Wal-Mart and some other discounters had solid gains. Some high-end stores such as Neiman Marcus also did well.

The jobless claims report also showed the number of workers continuing to draw unemployment benefits declined by 35,000 to 2.91 million for the week ending July 24, the most recent period for which that information is available. A year ago, that figure was 3.62 million.

While the economic recovery is on a solid path, the labor market recovery has been spotty.

The jobs climate has figured prominently in the presidential campaign, with President Bush and his Democratic rival, John Kerry, offering vastly different assessments on the nation’s economic health.

“Making sure that more jobs are created has … been the top domestic priority of President Bush’s administration,” Treasury Secretary John Snow said in a visit Thursday to Akron, Ohio.

Federal Reserve Chairman Alan Greenspan, appearing before Congress last month, noted that although businesses have not completely let go of their caution, he expected hiring to improve in the months ahead.

Still, with the job situation uneven, Federal Reserve policy-makers have leeway to raise short-term interest rates gradually to head off any inflation problems, economists say.

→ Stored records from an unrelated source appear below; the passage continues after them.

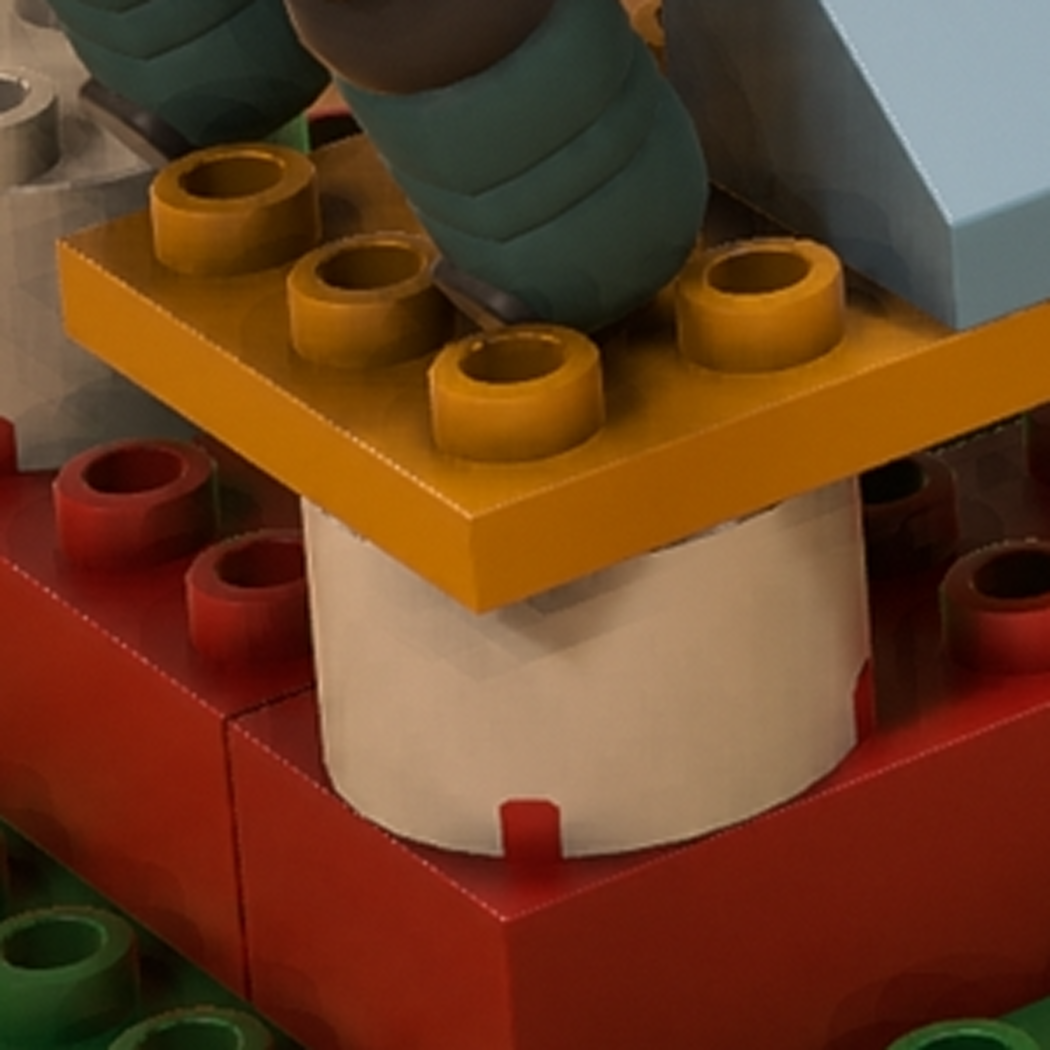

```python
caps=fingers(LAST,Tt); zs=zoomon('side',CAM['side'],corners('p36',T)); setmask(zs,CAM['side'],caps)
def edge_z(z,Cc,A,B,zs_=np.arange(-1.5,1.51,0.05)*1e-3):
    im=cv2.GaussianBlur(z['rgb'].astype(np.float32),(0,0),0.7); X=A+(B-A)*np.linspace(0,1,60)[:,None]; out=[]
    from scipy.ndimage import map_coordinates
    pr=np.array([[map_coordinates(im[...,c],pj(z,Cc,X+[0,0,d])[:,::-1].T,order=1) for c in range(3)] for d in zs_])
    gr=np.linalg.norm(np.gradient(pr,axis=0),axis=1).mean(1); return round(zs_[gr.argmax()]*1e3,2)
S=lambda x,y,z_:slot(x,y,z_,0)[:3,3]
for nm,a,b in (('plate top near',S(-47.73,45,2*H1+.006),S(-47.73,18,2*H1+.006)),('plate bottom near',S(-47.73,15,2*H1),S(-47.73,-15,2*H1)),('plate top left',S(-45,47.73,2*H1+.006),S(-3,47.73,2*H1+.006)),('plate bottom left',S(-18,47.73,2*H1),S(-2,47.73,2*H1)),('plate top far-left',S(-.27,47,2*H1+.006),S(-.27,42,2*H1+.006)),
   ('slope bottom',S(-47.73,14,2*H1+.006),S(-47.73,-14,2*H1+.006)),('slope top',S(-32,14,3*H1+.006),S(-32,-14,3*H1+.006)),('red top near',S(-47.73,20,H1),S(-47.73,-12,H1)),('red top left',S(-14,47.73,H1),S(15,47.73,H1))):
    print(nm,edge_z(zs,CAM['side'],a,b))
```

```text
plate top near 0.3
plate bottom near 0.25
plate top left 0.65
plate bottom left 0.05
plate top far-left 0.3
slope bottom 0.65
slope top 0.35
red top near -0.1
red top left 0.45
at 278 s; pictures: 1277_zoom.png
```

The Fed meets next week; economists expect policy-makers to boost rates by one-quarter percentage point. On June 30, the Fed increased interest rates for the first time in four years, raising a key rate to 1.25 percent from a 46-year low of 1 percent.

In addition to June’s sluggish jobs-growth figures, other economic reports, including ones on retail sales and industrial production, suggested the economy hit a pothole in June.

The economy slowed in the April-to-June quarter, growing at an annual rate of 3 percent, down from 4.5 percent in the previous three months. Analysts, however, continue to believe the economy will pick up speed in the current quarter.